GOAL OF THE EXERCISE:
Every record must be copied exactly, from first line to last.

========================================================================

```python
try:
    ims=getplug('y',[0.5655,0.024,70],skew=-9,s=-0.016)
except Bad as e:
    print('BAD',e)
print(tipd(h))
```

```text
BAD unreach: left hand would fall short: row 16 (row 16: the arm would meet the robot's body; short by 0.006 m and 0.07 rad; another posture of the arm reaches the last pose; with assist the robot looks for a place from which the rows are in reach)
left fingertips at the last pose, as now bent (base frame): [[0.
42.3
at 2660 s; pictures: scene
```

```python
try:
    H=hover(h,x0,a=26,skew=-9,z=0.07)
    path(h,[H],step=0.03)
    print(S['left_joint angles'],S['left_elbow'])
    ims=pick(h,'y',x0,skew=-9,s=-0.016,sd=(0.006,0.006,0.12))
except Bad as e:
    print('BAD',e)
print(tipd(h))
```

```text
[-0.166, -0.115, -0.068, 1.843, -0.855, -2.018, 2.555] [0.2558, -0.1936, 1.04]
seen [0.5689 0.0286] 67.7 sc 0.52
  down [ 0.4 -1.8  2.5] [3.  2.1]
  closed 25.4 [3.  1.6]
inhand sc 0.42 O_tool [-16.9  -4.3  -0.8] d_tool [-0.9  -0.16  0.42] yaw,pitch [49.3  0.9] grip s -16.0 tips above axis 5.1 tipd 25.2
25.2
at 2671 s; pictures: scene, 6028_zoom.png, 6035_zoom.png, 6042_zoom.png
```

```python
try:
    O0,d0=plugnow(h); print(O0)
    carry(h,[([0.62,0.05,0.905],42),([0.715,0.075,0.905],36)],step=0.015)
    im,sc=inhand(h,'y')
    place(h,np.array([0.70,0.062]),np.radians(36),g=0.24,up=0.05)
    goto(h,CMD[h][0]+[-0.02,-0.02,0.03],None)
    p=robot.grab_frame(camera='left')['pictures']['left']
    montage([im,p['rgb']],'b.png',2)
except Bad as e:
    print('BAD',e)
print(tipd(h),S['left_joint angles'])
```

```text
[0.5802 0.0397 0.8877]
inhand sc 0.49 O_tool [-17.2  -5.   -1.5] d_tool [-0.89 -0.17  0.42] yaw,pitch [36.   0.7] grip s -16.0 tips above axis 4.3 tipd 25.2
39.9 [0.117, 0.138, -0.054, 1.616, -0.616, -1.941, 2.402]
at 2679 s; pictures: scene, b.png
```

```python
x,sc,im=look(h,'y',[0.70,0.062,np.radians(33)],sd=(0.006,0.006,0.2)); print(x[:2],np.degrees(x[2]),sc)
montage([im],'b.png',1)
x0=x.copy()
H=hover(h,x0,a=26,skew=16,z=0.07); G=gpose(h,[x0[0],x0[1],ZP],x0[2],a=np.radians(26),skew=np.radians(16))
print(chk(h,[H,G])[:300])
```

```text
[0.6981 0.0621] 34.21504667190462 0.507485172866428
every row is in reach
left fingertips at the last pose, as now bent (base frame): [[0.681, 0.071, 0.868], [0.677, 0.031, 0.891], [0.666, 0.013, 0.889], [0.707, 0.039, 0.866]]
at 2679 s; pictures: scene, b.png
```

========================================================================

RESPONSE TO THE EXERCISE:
```python
try:
    ims=getplug('y',[0.5655,0.024,70],skew=-9,s=-0.016)
except Bad as e:
    print('BAD',e)
print(tipd(h))
```

```text
BAD unreach: left hand would fall short: row 16 (row 16: the arm would meet the robot's body; short by 0.006 m and 0.07 rad; another posture of the arm reaches the last pose; with assist the robot looks for a place from which the rows are in reach)
left fingertips at the last pose, as now bent (base frame): [[0.
42.3
at 2660 s; pictures: scene
```

```python
try:
    H=hover(h,x0,a=26,skew=-9,z=0.07)
    path(h,[H],step=0.03)
    print(S['left_joint angles'],S['left_elbow'])
    ims=pick(h,'y',x0,skew=-9,s=-0.016,sd=(0.006,0.006,0.12))
except Bad as e:
    print('BAD',e)
print(tipd(h))
```

```text
[-0.166, -0.115, -0.068, 1.843, -0.855, -2.018, 2.555] [0.2558, -0.1936, 1.04]
seen [0.5689 0.0286] 67.7 sc 0.52
  down [ 0.4 -1.8  2.5] [3.  2.1]
  closed 25.4 [3.  1.6]
inhand sc 0.42 O_tool [-16.9  -4.3  -0.8] d_tool [-0.9  -0.16  0.42] yaw,pitch [49.3  0.9] grip s -16.0 tips above axis 5.1 tipd 25.2
25.2
at 2671 s; pictures: scene, 6028_zoom.png, 6035_zoom.png, 6042_zoom.png
```

```python
try:
    O0,d0=plugnow(h); print(O0)
    carry(h,[([0.62,0.05,0.905],42),([0.715,0.075,0.905],36)],step=0.015)
    im,sc=inhand(h,'y')
    place(h,np.array([0.70,0.062]),np.radians(36),g=0.24,up=0.05)
    goto(h,CMD[h][0]+[-0.02,-0.02,0.03],None)
    p=robot.grab_frame(camera='left')['pictures']['left']
    montage([im,p['rgb']],'b.png',2)
except Bad as e:
    print('BAD',e)
print(tipd(h),S['left_joint angles'])
```

```text
[0.5802 0.0397 0.8877]
inhand sc 0.49 O_tool [-17.2  -5.   -1.5] d_tool [-0.89 -0.17  0.42] yaw,pitch [36.   0.7] grip s -16.0 tips above axis 4.3 tipd 25.2
39.9 [0.117, 0.138, -0.054, 1.616, -0.616, -1.941, 2.402]
at 2679 s; pictures: scene, b.png
```

```python
x,sc,im=look(h,'y',[0.70,0.062,np.radians(33)],sd=(0.006,0.006,0.2)); print(x[:2],np.degrees(x[2]),sc)
montage([im],'b.png',1)
x0=x.copy()
H=hover(h,x0,a=26,skew=16,z=0.07); G=gpose(h,[x0[0],x0[1],ZP],x0[2],a=np.radians(26),skew=np.radians(16))
print(chk(h,[H,G])[:300])
```

```text
[0.6981 0.0621] 34.21504667190462 0.507485172866428
every row is in reach
left fingertips at the last pose, as now bent (base frame): [[0.681, 0.071, 0.868], [0.677, 0.031, 0.891], [0.666, 0.013, 0.889], [0.707, 0.039, 0.866]]
at 2679 s; pictures: scene, b.png
```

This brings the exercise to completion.